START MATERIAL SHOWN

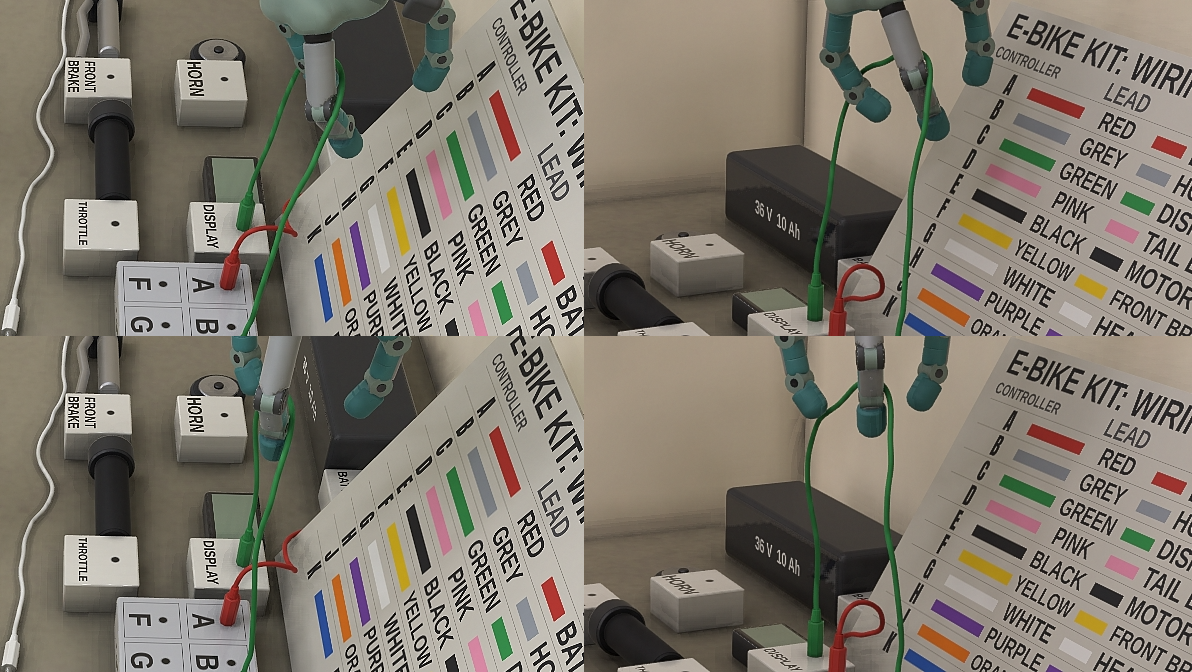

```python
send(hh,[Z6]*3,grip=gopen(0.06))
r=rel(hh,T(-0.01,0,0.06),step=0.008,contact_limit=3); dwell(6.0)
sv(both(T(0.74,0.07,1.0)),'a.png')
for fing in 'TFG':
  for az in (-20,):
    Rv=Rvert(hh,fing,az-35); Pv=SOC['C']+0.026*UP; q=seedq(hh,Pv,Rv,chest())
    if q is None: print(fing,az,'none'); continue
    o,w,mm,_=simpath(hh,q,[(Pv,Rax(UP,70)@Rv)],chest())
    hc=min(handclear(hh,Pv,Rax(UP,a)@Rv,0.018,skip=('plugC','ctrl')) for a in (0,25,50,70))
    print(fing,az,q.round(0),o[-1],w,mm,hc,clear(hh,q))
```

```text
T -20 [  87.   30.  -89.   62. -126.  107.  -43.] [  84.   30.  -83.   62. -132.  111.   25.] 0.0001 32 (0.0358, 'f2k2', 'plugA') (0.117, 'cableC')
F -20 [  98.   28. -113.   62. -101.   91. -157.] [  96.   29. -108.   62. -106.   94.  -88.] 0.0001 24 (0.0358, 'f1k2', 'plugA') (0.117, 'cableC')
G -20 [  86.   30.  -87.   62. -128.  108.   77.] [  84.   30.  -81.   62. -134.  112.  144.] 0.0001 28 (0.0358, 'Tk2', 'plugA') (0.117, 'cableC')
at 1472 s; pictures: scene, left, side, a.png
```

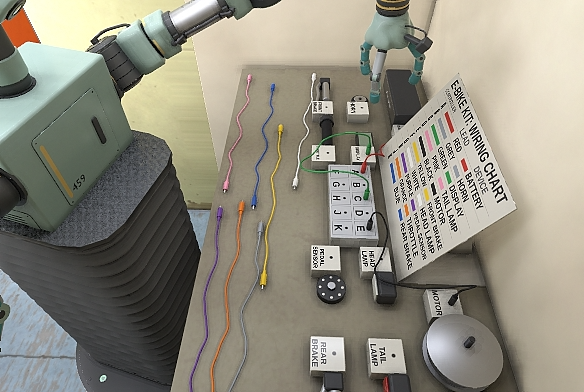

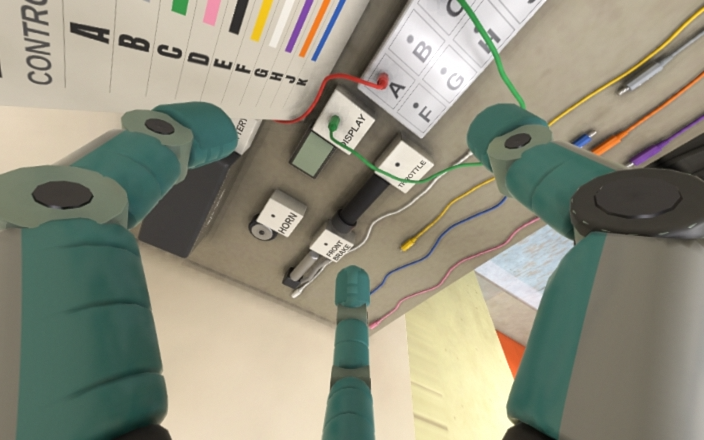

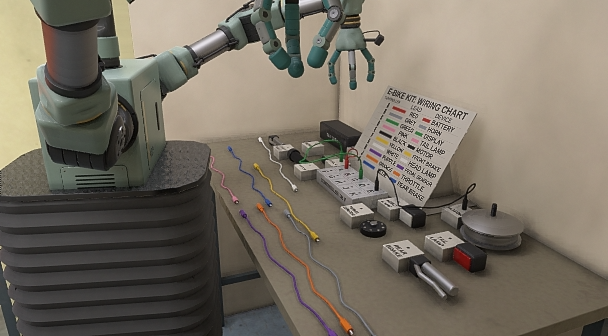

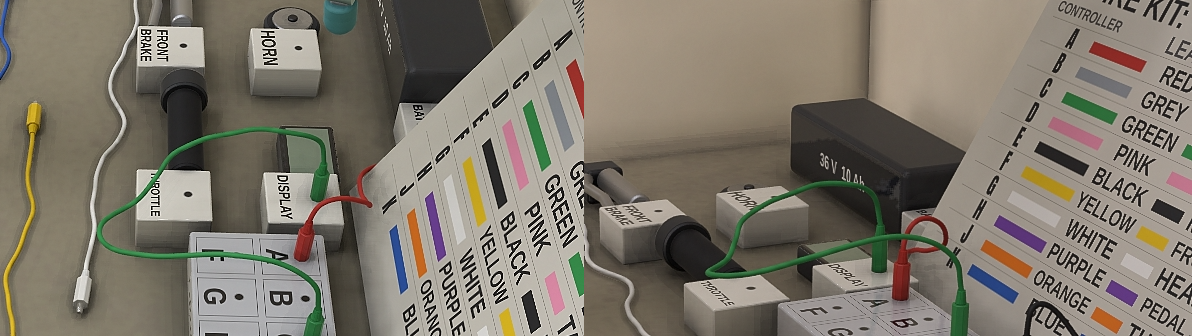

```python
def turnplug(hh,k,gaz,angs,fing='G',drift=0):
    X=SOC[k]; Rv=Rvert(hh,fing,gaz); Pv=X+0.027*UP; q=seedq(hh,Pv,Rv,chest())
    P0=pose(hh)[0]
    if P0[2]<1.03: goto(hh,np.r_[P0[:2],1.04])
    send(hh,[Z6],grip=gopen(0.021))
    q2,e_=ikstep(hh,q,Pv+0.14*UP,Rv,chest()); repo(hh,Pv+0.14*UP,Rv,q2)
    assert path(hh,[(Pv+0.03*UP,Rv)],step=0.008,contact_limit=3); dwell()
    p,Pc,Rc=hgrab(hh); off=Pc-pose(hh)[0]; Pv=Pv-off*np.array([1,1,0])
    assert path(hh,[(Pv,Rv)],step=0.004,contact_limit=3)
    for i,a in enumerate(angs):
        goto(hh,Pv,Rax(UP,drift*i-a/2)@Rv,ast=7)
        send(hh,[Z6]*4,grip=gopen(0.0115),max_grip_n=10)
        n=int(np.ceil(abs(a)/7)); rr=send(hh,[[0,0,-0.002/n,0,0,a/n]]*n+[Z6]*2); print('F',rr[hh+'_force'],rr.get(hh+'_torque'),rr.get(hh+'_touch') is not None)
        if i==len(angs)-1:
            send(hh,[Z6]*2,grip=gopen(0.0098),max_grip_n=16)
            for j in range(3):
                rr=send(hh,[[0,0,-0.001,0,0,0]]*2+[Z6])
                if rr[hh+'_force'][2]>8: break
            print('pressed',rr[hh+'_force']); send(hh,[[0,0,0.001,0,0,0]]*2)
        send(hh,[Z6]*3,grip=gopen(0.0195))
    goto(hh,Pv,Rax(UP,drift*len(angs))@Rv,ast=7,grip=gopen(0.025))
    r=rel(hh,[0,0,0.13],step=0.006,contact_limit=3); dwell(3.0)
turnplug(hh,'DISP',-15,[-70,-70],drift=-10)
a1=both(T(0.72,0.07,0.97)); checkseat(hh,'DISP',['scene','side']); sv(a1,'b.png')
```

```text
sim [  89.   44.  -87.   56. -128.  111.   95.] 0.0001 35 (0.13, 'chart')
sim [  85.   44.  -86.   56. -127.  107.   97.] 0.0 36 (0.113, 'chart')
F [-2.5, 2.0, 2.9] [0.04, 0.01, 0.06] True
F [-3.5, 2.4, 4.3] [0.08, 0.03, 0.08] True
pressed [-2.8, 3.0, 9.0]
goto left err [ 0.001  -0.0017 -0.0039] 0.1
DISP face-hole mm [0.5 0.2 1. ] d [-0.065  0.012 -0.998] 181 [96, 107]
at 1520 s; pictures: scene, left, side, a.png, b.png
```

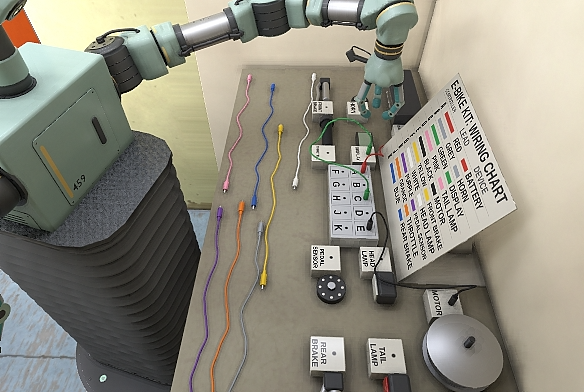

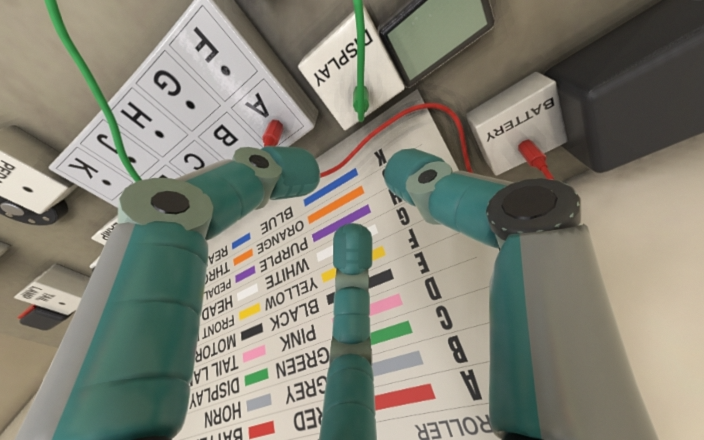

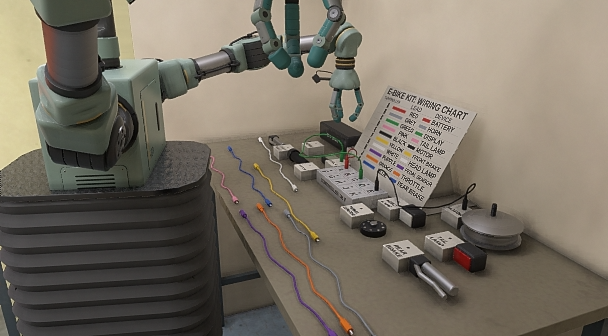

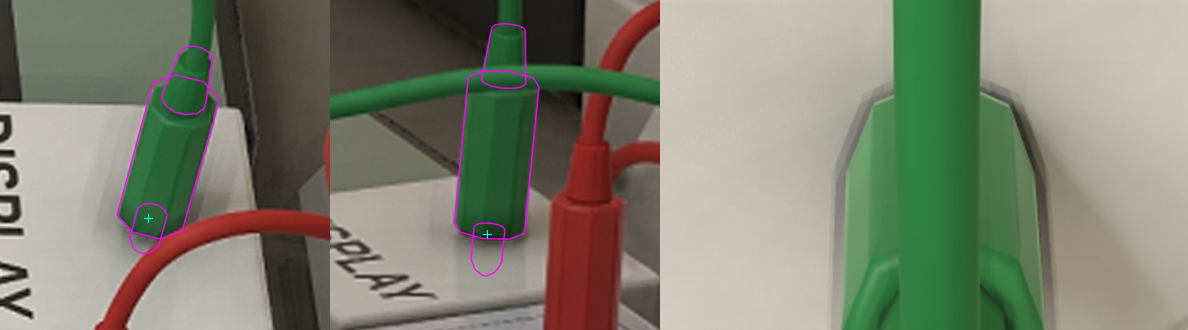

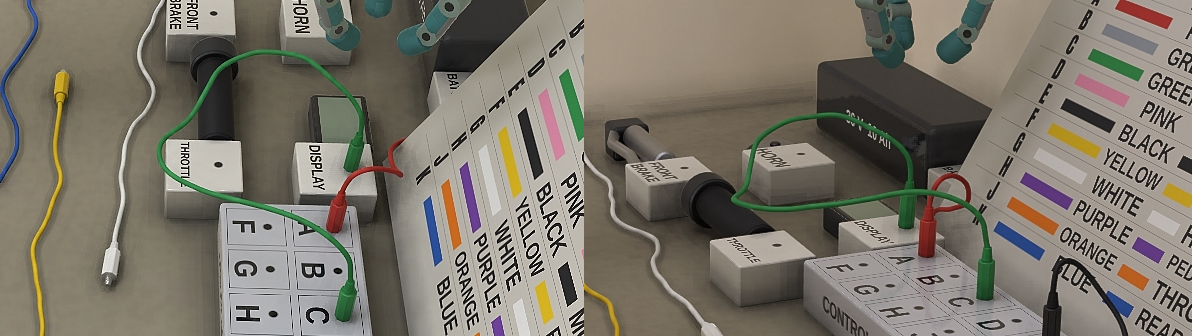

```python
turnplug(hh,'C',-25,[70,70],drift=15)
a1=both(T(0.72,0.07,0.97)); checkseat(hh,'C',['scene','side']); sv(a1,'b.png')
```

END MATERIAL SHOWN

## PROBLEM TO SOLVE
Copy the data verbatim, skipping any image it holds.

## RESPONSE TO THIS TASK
```python
send(hh,[Z6]*3,grip=gopen(0.06))
r=rel(hh,T(-0.01,0,0.06),step=0.008,contact_limit=3); dwell(6.0)
sv(both(T(0.74,0.07,1.0)),'a.png')
for fing in 'TFG':
  for az in (-20,):
    Rv=Rvert(hh,fing,az-35); Pv=SOC['C']+0.026*UP; q=seedq(hh,Pv,Rv,chest())
    if q is None: print(fing,az,'none'); continue
    o,w,mm,_=simpath(hh,q,[(Pv,Rax(UP,70)@Rv)],chest())
    hc=min(handclear(hh,Pv,Rax(UP,a)@Rv,0.018,skip=('plugC','ctrl')) for a in (0,25,50,70))
    print(fing,az,q.round(0),o[-1],w,mm,hc,clear(hh,q))
```

```text
T -20 [  87.   30.  -89.   62. -126.  107.  -43.] [  84.   30.  -83.   62. -132.  111.   25.] 0.0001 32 (0.0358, 'f2k2', 'plugA') (0.117, 'cableC')
F -20 [  98.   28. -113.   62. -101.   91. -157.] [  96.   29. -108.   62. -106.   94.  -88.] 0.0001 24 (0.0358, 'f1k2', 'plugA') (0.117, 'cableC')
G -20 [  86.   30.  -87.   62. -128.  108.   77.] [  84.   30.  -81.   62. -134.  112.  144.] 0.0001 28 (0.0358, 'Tk2', 'plugA') (0.117, 'cableC')
at 1472 s; pictures: scene, left, side, a.png
```





```python
def turnplug(hh,k,gaz,angs,fing='G',drift=0):
    X=SOC[k]; Rv=Rvert(hh,fing,gaz); Pv=X+0.027*UP; q=seedq(hh,Pv,Rv,chest())
    P0=pose(hh)[0]
    if P0[2]<1.03: goto(hh,np.r_[P0[:2],1.04])
    send(hh,[Z6],grip=gopen(0.021))
    q2,e_=ikstep(hh,q,Pv+0.14*UP,Rv,chest()); repo(hh,Pv+0.14*UP,Rv,q2)
    assert path(hh,[(Pv+0.03*UP,Rv)],step=0.008,contact_limit=3); dwell()
    p,Pc,Rc=hgrab(hh); off=Pc-pose(hh)[0]; Pv=Pv-off*np.array([1,1,0])
    assert path(hh,[(Pv,Rv)],step=0.004,contact_limit=3)
    for i,a in enumerate(angs):
        goto(hh,Pv,Rax(UP,drift*i-a/2)@Rv,ast=7)
        send(hh,[Z6]*4,grip=gopen(0.0115),max_grip_n=10)
        n=int(np.ceil(abs(a)/7)); rr=send(hh,[[0,0,-0.002/n,0,0,a/n]]*n+[Z6]*2); print('F',rr[hh+'_force'],rr.get(hh+'_torque'),rr.get(hh+'_touch') is not None)
        if i==len(angs)-1:
            send(hh,[Z6]*2,grip=gopen(0.0098),max_grip_n=16)
            for j in range(3):
                rr=send(hh,[[0,0,-0.001,0,0,0]]*2+[Z6])
                if rr[hh+'_force'][2]>8: break
            print('pressed',rr[hh+'_force']); send(hh,[[0,0,0.001,0,0,0]]*2)
        send(hh,[Z6]*3,grip=gopen(0.0195))
    goto(hh,Pv,Rax(UP,drift*len(angs))@Rv,ast=7,grip=gopen(0.025))
    r=rel(hh,[0,0,0.13],step=0.006,contact_limit=3); dwell(3.0)
turnplug(hh,'DISP',-15,[-70,-70],drift=-10)
a1=both(T(0.72,0.07,0.97)); checkseat(hh,'DISP',['scene','side']); sv(a1,'b.png')
```

```text
sim [  89.   44.  -87.   56. -128.  111.   95.] 0.0001 35 (0.13, 'chart')
sim [  85.   44.  -86.   56. -127.  107.   97.] 0.0 36 (0.113, 'chart')
F [-2.5, 2.0, 2.9] [0.04, 0.01, 0.06] True
F [-3.5, 2.4, 4.3] [0.08, 0.03, 0.08] True
pressed [-2.8, 3.0, 9.0]
goto left err [ 0.001  -0.0017 -0.0039] 0.1
DISP face-hole mm [0.5 0.2 1. ] d [-0.065  0.012 -0.998] 181 [96, 107]
at 1520 s; pictures: scene, left, side, a.png, b.png
```






```python
turnplug(hh,'C',-25,[70,70],drift=15)
a1=both(T(0.72,0.07,0.97)); checkseat(hh,'C',['scene','side']); sv(a1,'b.png')
```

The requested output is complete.